Brianna looked away. “It’ll be as if this never happened.”
CHAPTER TWO
New Year’s Day, twenty-two months later
BRIANNA’S FATHER’S house was a glowing testament to Brian Hudson’s indomitable will to succeed and to the lofty standards he set himself and others.
As Brianna swung her Mustang into the parking bay adjacent to the marble front steps, illuminated by impressive outdoor lighting, she couldn’t help but acknowledge what her dad had achieved.
He’d parlayed his own father’s legacy of a half-dozen three-star hotels into a nationwide chain of five-star hotels and resorts. Before she was born, he’d torn down the family home in Buckhead, Atlanta’s wealthiest suburb, and replaced it with this ten-thousand-square-foot neo-Georgian mansion.
After Brianna’s mom left, he and Brianna had rattled around the place, disappointing each other, until she went away to college.
She climbed out of the car. She shivered, not at the sharp needles of sleet that hit her face, but because this was the nearest she’d been to Charlotte—where Chad lived his well-ordered life without her—since Vegas.
He was 240 miles away; if she got back in her car now, she could—
Margaret, her father’s housekeeper, opened the front door. “Happy New Year!” she called.

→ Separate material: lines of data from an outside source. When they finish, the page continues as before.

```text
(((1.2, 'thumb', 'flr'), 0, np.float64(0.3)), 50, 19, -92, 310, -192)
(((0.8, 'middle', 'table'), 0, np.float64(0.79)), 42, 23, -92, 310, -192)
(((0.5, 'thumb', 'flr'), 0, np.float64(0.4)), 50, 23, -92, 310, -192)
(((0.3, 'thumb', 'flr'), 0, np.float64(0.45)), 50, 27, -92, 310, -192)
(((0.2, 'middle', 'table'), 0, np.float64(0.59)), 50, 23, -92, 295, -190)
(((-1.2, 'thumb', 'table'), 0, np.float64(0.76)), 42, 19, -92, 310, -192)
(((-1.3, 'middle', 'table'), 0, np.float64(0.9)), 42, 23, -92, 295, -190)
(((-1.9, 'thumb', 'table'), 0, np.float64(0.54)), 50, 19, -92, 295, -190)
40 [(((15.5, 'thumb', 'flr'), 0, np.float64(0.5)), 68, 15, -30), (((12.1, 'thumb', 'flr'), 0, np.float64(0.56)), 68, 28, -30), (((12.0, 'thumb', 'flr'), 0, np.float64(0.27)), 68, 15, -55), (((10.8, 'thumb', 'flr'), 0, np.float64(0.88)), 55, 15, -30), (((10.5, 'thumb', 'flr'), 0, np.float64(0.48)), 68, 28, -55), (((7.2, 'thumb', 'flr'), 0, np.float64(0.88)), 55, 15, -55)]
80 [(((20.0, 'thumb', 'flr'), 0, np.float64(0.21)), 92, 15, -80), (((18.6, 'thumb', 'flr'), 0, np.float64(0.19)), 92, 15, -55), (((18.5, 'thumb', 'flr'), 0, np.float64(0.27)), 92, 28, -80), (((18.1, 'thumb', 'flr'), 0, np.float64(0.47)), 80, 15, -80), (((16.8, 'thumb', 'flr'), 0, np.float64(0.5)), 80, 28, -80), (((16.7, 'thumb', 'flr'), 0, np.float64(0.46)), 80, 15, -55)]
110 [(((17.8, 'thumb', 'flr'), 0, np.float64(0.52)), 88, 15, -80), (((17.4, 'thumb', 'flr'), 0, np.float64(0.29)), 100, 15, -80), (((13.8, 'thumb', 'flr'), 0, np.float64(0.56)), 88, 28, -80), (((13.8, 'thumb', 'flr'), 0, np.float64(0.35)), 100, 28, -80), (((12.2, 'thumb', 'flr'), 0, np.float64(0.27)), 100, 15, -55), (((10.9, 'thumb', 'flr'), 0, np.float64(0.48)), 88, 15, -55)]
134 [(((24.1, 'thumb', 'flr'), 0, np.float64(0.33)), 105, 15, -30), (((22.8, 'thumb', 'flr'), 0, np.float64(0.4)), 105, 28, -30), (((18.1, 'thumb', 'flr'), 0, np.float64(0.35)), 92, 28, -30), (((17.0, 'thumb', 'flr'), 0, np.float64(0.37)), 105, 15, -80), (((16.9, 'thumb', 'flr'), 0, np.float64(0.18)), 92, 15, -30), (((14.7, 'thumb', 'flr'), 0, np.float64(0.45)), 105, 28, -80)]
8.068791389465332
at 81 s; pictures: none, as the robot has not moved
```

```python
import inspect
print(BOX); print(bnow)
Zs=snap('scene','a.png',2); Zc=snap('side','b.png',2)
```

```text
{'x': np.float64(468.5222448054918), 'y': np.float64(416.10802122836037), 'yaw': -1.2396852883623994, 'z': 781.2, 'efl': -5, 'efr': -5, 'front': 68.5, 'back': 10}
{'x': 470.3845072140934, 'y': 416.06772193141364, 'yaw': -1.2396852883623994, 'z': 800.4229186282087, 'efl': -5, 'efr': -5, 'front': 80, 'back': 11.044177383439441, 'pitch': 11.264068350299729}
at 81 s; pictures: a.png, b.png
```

Brianna’s New Year’s resolution, made at a friend’s party in the small hours of this morning, had been to stop thinking about Chad.
It had taken a long time, after Las Vegas—even in the privacy of her own thoughts she avoided using the phrase since the wedding—to piece together her shattered heart. Then anger had flooded it, testing its newly healed cracks to the limit. Anger with herself for marrying Chad on the false assumption that he loved her, valued her, just as she was. Anger with Chad for his refusal to share his life with her in a meaningful way.